I picked some crumbs out of my hair. They were moist, like bread chewed by a baby. “You’re such an asshole, Nelson. That was like the least professional medical trial I’ve ever been a part of. You don’t just. That’s not how. Jesus, Jesus, Jesus.”

“It’s not a trial, Lucy, and this isn’t really happening,” he said. “You were just sitting at your desk when you felt a breeze. Maybe there was dust in it. It could have been anything. It was anything.”

Good grief, the caution we endured. It was hard not to read it as extreme self-importance. Did anyone anywhere, in the entire world, have a hard-on for corporate espionage when it came to our doomed and mildly illegal experiments?

“Right, of course, right. I just mean that you have no idea what dosage you gave me.”

Nelson had his little phone out, which looked like a soft, baby bird, and was already lost in numbers. “I don’t want to argue,” he said without looking up, stroking the swollen body of his phone with a finger. “Mostly because you’re wrong and it would be boring and exhausting to explain why. But I know the dosage down to the milligram. The puffback is actually a precise delivery system, and that’s the go-to-market play, anyway.”

Dr. Nelson turned theatrically covert. He shaded his mouth with a hand as if he had a secret that people might lip-read from the surveillance cameras. “Ah-choo,” he whispered.

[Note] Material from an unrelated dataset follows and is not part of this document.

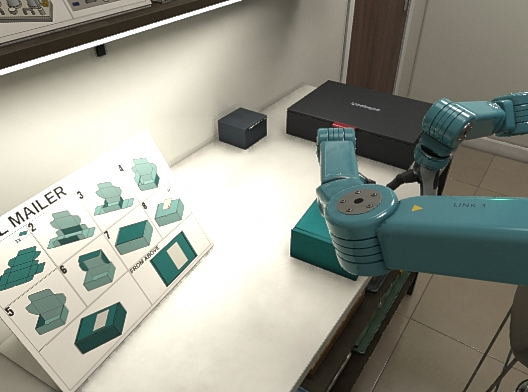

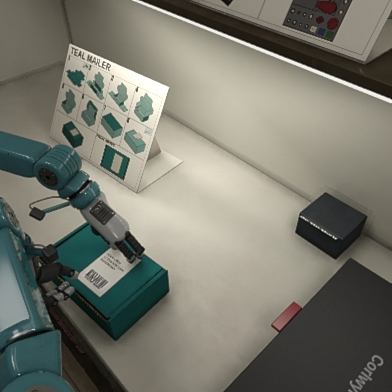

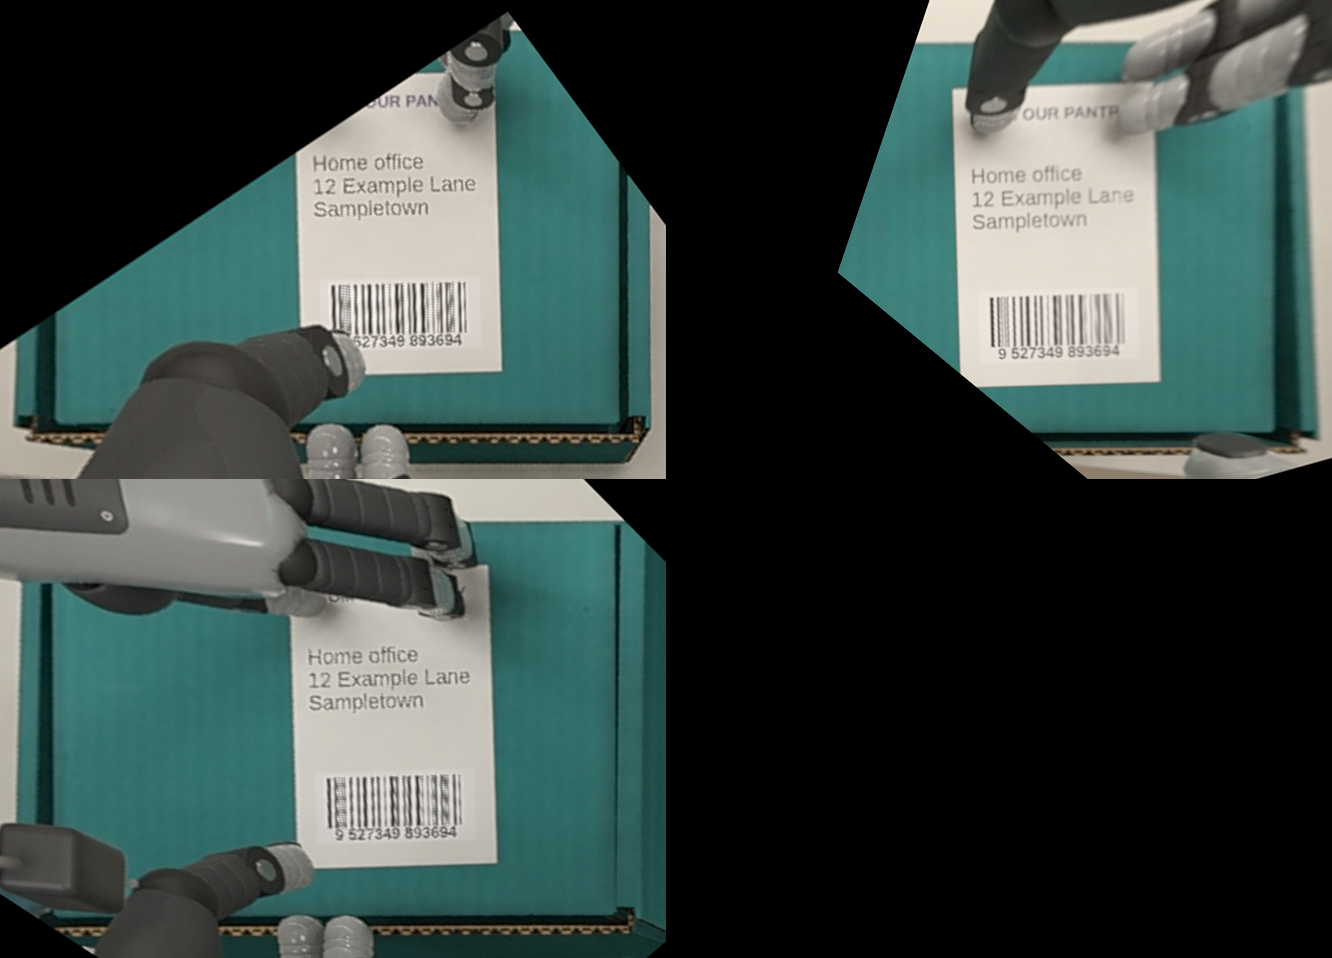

“Uh, bless you?” For, like, the fakest sneeze ever?

“No,” he said. “Jesus. I mean the sneeze. That’s the delivery system. This drug will be delivered via sneeze. Or maybe a yawn. Something that one person does to another. Because, well. Beyond that I can’t say. You can probably figure out the rest.”

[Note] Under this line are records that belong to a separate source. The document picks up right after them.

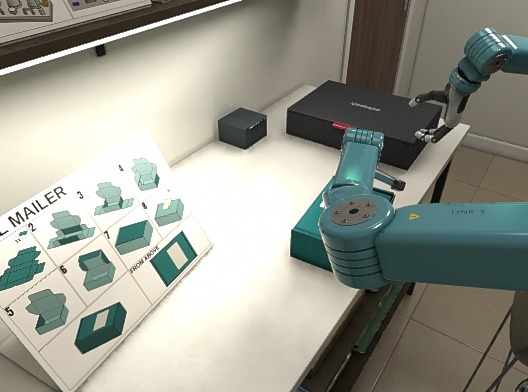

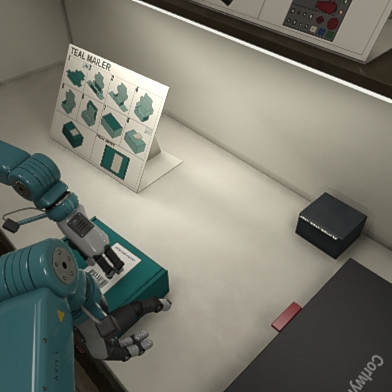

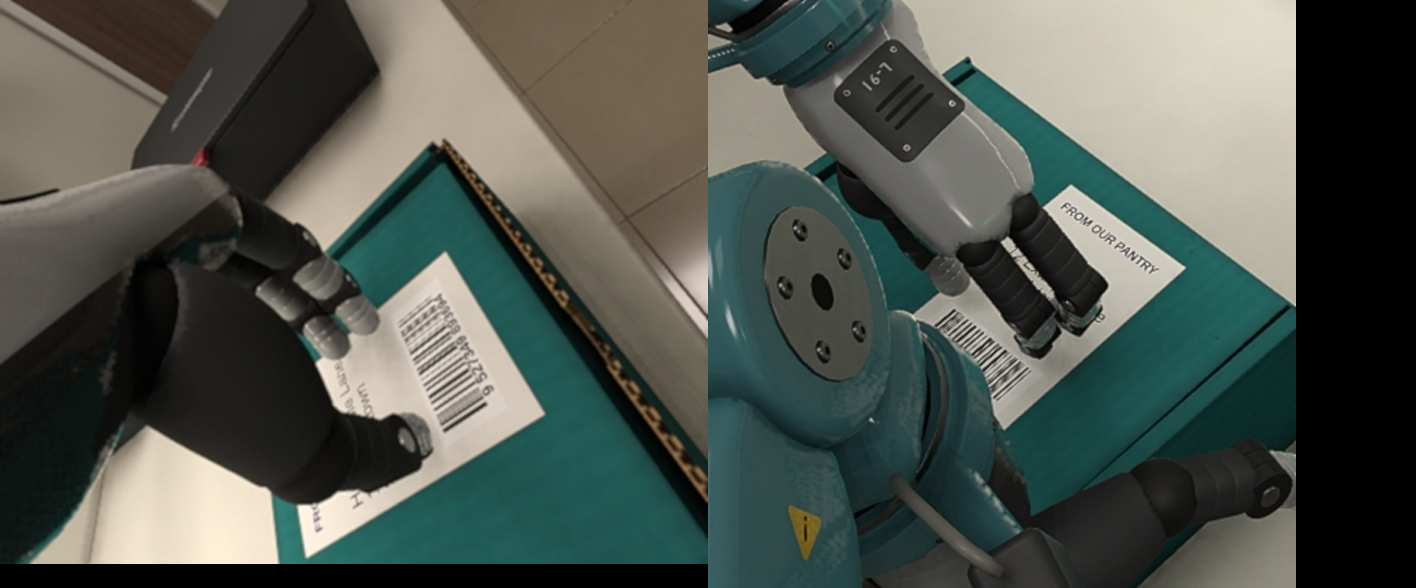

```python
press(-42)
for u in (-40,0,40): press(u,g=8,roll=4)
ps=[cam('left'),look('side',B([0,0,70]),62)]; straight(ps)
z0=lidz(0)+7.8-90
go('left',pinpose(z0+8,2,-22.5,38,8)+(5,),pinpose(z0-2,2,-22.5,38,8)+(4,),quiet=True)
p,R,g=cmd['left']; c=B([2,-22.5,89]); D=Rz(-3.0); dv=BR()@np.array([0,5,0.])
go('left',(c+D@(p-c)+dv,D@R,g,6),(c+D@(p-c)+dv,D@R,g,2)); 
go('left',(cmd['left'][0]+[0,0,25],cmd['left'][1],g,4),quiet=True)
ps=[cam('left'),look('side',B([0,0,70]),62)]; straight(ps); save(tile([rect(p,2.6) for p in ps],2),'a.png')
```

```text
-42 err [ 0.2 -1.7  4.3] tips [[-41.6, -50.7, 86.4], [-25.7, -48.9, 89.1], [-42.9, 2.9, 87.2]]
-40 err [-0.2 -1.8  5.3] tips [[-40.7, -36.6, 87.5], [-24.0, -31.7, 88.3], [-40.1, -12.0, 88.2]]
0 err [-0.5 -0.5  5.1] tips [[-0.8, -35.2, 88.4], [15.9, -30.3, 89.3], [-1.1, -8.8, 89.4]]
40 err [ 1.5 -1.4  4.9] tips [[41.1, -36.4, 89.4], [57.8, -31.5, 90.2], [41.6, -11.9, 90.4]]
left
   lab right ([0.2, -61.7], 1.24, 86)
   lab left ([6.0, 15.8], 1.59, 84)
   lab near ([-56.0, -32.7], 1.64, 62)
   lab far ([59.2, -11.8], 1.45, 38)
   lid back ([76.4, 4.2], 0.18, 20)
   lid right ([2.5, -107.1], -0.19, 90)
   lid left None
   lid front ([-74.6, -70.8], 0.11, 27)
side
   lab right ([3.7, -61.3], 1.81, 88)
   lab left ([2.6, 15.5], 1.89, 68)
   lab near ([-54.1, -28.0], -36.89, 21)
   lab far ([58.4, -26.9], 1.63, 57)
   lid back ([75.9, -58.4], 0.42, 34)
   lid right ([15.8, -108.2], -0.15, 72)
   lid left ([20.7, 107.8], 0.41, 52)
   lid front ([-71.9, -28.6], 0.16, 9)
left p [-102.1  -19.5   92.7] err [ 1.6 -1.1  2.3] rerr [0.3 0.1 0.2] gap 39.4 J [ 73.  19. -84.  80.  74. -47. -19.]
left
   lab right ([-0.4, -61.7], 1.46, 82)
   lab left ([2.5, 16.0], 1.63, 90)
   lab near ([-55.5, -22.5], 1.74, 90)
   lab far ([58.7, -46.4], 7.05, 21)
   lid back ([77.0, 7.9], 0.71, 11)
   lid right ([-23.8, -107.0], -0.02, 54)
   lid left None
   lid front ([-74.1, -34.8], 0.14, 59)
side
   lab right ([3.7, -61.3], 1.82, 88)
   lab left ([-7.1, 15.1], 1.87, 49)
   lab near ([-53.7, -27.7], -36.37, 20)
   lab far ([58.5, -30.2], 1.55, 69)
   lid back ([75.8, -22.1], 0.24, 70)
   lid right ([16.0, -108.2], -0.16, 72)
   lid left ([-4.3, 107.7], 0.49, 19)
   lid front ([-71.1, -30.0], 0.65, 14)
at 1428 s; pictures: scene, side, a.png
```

Right. I thought about it, and I thought about it, and I absolutely couldn’t figure out the rest. The rest was an unwritten world I was not invited to. I was too far down the chain in this puzzle, another mule without the code. Whatever. It hardly mattered. I was talking to a ghost.

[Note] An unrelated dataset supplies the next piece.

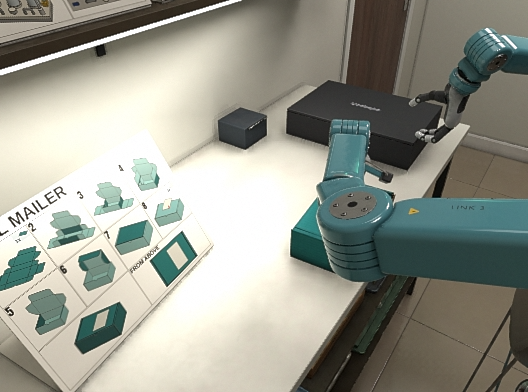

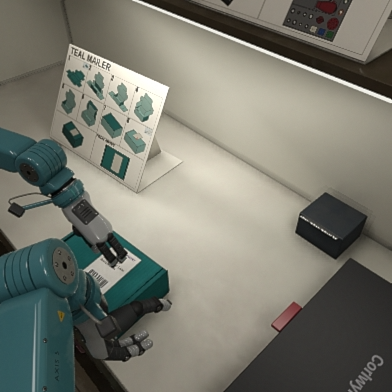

“So what will I be feeling?” I asked, and I must have sounded too eager. Mommy just wants new feelings. Please, please, make Mommy feel something.

“Probably we don’t want to give you any help with that. Don’t want to game the books or whatever they say.”

“They don’t say that. That’s not a saying. Cook the books, game the system, queer the pitch. Anyway, are you that insecure about your work that you can’t tell me anything about it?”

He just blinked.

“Medical pathway? Part of brain targeted? Side effects? Give me some crumbs so I can at least make a goddamn biscuit.”

I knew his rules. I knew his life. It was pointless to ask. The secrecy was so bone deep here at Thompson that a false narrative of this bit of medical terrorism, him standing at my desk blowing powder over my head, had already been scripted. The dailies, when they came in, would reflect a different scenario entirely, one in which I had not been medically sneezed on by a hulking gray skeleton. Dr. Nelson looked like he didn’t eat, and didn’t sleep, and didn’t really breathe. So much abstention. What, really, was there left to erase except the idea of the man?

“How about you just tell me what you feel whenever you have a minute. Use the logger on the…” He pointed at my terminal. “I added an identity for you.”